A WIFE'S SEARCH FOR PEACE (AND OTHER MISSIONS IMPOSSIBLE): A MEMOIR

A gripping and guileless account of being the wife of a TOPGUN instructor.

A Navy wife shares intimate details of what life in the military really means for the family behind the enlisted man.

Starnes never expected to become part of the extended military family or to be married to someone who was often gone for long stretches of time. She grew up with a father who was often absent, out working on oil rigs, and she wanted a more stable life for herself and her yet-to-be-born children. But she married a man who wanted to fly Navy fighter jets and suddenly found herself moving across the country after a quick wedding so her husband could attend training school. What unfolds over a period of 10-plus years is an honest portrayal of the difficulties military wives face while their husbands are deployed or so deeply embedded in top-secret trainings that they are unavailable emotionally or physically. With compelling prose, Starnes delves deeply into the emotional ups and downs she experienced as she formed new friendships only to have them torn apart when they needed to move again, of the hurdles she faced raising her two sons for months at a time by herself, and of her own desires to be a writer, to be more than just a military wife, and to have some identity of her own.

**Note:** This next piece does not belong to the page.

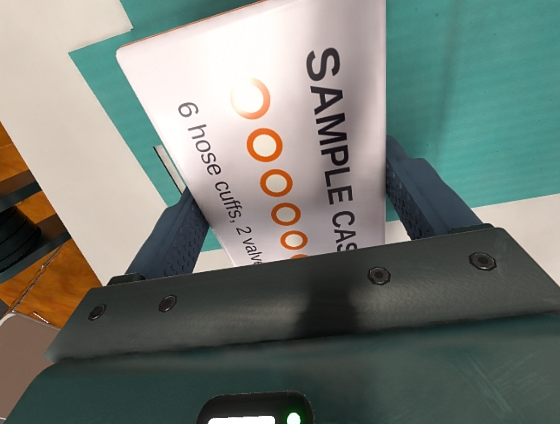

The author also discusses her struggles with depression, her inability as a child to adjust to her father's long absences, and the painful moments she endured as she and her husband tried to reconnect after each of his many returns. The writing is often dramatic, providing readers with a behind-the-scenes look at military life from a unique perspective: that of the silent partner who endures separation, secrecy, and the fears that her husband may be the one who doesn't make it back.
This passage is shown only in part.